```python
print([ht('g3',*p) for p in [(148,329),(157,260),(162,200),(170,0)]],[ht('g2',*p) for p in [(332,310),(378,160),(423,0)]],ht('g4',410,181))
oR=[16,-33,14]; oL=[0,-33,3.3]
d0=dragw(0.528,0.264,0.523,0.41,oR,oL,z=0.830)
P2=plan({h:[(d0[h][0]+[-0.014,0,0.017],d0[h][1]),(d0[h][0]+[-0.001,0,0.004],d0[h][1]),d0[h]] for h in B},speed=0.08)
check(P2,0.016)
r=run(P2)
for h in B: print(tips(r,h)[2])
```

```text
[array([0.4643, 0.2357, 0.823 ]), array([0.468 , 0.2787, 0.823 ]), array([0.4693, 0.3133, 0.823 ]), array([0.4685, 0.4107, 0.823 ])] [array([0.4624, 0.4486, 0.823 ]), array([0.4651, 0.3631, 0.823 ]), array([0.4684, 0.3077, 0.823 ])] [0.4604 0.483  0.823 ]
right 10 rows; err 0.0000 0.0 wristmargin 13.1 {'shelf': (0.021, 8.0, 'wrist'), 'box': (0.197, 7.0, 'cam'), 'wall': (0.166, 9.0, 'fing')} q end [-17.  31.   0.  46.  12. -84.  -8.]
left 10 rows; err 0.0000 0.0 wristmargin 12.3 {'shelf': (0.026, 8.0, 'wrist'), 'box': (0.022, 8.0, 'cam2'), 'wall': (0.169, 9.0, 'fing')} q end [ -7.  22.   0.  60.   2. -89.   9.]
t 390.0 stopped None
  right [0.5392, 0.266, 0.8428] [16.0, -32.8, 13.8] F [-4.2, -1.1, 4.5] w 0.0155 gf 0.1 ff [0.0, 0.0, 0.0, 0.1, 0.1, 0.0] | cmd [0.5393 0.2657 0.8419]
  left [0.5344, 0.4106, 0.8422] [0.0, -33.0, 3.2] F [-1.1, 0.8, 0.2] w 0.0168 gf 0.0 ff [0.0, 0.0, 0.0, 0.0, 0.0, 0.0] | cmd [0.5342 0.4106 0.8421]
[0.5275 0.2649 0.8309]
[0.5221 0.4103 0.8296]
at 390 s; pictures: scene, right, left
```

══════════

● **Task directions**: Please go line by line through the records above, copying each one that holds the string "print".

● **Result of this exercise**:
print([ht('g3',*p) for p in [(148,329),(157,260),(162,200),(170,0)]],[ht('g2',*p) for p in [(332,310),(378,160),(423,0)]],ht('g4',410,181))
for h in B: print(tips(r,h)[2])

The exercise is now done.